Losing it 1
Thousands in Fallouja Flee; Council Totters
A cease-fire in the city crumbles after less than two hours. Five more U.S. troops die in Iraq in the coalition's deadliest week since Hussein's ouster.
By Tony Perry and Nicholas Riccardi
Times Staff Writers
April 10, 2004
FALLOUJA, Iraq — A cease-fire between U.S. Marines and insurgents collapsed less than two hours after it took effect Friday as tens of thousands of women and children fled this besieged city and occupation officials scrambled to stave off a revolt from their handpicked Governing Council.
On the anniversary of the fall of Saddam Hussein's regime, authorities reported that five more U.S. troops had been killed in the last two days, bringing to 49 the number of American deaths since Sunday.

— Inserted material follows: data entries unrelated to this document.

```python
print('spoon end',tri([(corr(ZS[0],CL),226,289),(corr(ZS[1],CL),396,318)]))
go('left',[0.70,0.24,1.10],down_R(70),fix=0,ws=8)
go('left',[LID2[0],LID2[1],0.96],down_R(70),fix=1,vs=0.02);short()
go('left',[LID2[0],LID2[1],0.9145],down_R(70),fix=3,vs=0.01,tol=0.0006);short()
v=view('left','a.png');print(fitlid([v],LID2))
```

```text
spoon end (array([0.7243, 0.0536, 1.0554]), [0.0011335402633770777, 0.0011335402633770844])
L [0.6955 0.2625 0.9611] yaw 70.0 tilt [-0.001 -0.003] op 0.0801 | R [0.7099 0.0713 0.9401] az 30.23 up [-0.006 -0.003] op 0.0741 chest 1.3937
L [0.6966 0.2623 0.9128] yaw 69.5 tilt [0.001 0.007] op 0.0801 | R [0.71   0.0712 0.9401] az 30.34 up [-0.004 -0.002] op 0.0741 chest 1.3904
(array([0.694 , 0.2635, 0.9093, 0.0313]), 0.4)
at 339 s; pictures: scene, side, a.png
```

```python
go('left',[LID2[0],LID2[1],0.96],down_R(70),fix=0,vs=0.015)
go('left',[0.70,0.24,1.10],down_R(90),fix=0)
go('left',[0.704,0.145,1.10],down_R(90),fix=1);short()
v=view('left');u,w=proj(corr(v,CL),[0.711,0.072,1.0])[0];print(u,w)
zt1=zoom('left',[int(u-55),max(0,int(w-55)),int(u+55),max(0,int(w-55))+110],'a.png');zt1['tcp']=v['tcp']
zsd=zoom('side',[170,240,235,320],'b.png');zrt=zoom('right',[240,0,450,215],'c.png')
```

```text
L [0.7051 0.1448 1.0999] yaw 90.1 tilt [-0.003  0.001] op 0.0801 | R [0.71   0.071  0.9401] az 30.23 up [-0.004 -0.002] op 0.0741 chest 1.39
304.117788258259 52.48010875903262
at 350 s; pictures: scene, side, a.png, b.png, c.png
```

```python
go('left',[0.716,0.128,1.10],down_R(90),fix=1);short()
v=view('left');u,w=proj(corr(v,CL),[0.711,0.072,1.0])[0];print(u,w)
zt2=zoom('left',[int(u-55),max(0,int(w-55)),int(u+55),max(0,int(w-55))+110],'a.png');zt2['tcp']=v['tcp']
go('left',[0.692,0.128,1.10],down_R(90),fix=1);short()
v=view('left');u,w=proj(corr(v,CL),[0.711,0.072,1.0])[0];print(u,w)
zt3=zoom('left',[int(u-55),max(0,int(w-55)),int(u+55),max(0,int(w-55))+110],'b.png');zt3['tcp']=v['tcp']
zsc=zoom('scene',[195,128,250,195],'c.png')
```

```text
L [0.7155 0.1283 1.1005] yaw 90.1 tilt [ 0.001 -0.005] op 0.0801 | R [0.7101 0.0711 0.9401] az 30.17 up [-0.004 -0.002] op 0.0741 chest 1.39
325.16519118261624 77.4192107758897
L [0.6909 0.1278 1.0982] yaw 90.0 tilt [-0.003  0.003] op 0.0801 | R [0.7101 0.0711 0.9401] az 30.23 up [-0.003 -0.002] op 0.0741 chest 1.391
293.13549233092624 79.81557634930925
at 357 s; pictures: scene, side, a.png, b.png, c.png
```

As the deadliest week for U.S. troops since Hussein's ouster neared its end, Marines launched a major ground offensive this morning in Fallouja, bolstered by a third battalion that boosted troop strength from 2,500 to 3,750.
Iraqi insurgents said they had taken six more hostages — two Americans and four Italians — a day after militants showed footage of three Japanese captives whom they threatened to burn unless Tokyo withdrew its troops, which are noncombat.
By most accounts, the Iraqi dead numbered in the hundreds. In Fallouja, residents took advantage of a lull in the fighting to bury dozens of their dead in makeshift graves in the city's soccer stadium. As today's offensive began, at least 18 more were killed.
A week of intense clashes between coalition troops and a variety of Sunni and Shiite Muslim fighters triggered concern that the coalition had lost control of the country.
"The lid of the pressure cooker has come off," British Foreign Secretary Jack Straw told BBC Radio. "There is no doubt that the current situation is very serious and it is the most serious that we have faced.
"It is plainly the fact today that there are larger numbers of people, and they are people on the ground, Iraqis, not foreign fighters, who are engaged in this insurgency," Straw said.